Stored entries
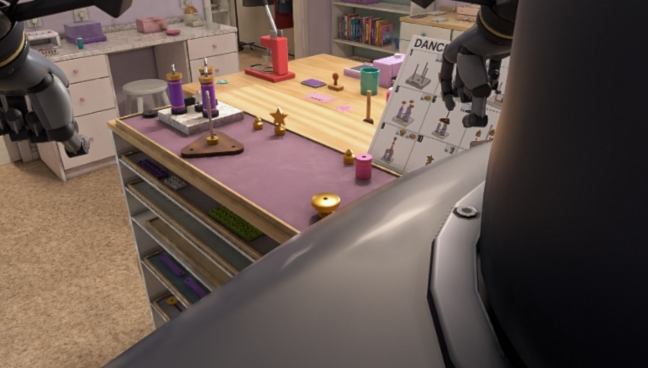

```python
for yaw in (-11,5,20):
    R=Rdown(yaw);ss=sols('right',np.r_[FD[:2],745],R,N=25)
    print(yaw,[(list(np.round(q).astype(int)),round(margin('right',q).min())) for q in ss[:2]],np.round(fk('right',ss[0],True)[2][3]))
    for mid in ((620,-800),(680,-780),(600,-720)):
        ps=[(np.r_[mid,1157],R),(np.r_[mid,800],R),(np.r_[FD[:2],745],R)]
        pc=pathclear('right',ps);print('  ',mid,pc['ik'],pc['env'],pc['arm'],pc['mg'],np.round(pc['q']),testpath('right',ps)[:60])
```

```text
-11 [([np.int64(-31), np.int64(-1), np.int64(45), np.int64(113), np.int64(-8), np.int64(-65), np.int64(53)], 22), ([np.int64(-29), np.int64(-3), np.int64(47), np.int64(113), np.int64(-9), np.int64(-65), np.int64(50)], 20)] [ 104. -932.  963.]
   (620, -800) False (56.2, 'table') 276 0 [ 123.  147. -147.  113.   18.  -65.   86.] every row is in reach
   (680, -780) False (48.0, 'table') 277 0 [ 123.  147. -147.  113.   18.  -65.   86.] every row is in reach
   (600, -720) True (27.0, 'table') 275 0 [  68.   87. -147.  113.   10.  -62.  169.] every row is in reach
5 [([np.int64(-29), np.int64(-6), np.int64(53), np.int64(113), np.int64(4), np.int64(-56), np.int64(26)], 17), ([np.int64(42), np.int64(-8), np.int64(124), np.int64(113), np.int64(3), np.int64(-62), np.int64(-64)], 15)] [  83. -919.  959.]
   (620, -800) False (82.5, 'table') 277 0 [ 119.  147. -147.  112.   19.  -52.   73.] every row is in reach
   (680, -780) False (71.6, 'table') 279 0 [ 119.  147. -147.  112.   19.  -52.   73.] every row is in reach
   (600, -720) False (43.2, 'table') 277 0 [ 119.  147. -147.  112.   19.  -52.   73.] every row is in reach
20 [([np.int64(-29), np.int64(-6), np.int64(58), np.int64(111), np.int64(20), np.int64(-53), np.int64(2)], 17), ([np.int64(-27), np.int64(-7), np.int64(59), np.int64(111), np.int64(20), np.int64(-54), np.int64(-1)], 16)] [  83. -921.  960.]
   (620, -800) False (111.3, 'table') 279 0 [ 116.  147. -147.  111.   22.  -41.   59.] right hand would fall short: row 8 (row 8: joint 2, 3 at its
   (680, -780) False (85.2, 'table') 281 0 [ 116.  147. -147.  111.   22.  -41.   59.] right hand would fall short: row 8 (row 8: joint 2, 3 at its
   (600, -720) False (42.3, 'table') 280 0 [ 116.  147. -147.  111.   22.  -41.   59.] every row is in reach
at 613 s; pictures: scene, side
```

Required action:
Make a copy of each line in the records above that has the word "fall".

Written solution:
   (620, -800) False (111.3, 'table') 279 0 [ 116.  147. -147.  111.   22.  -41.   59.] right hand would fall short: row 8 (row 8: joint 2, 3 at its
   (680, -780) False (85.2, 'table') 281 0 [ 116.  147. -147.  111.   22.  -41.   59.] right hand would fall short: row 8 (row 8: joint 2, 3 at its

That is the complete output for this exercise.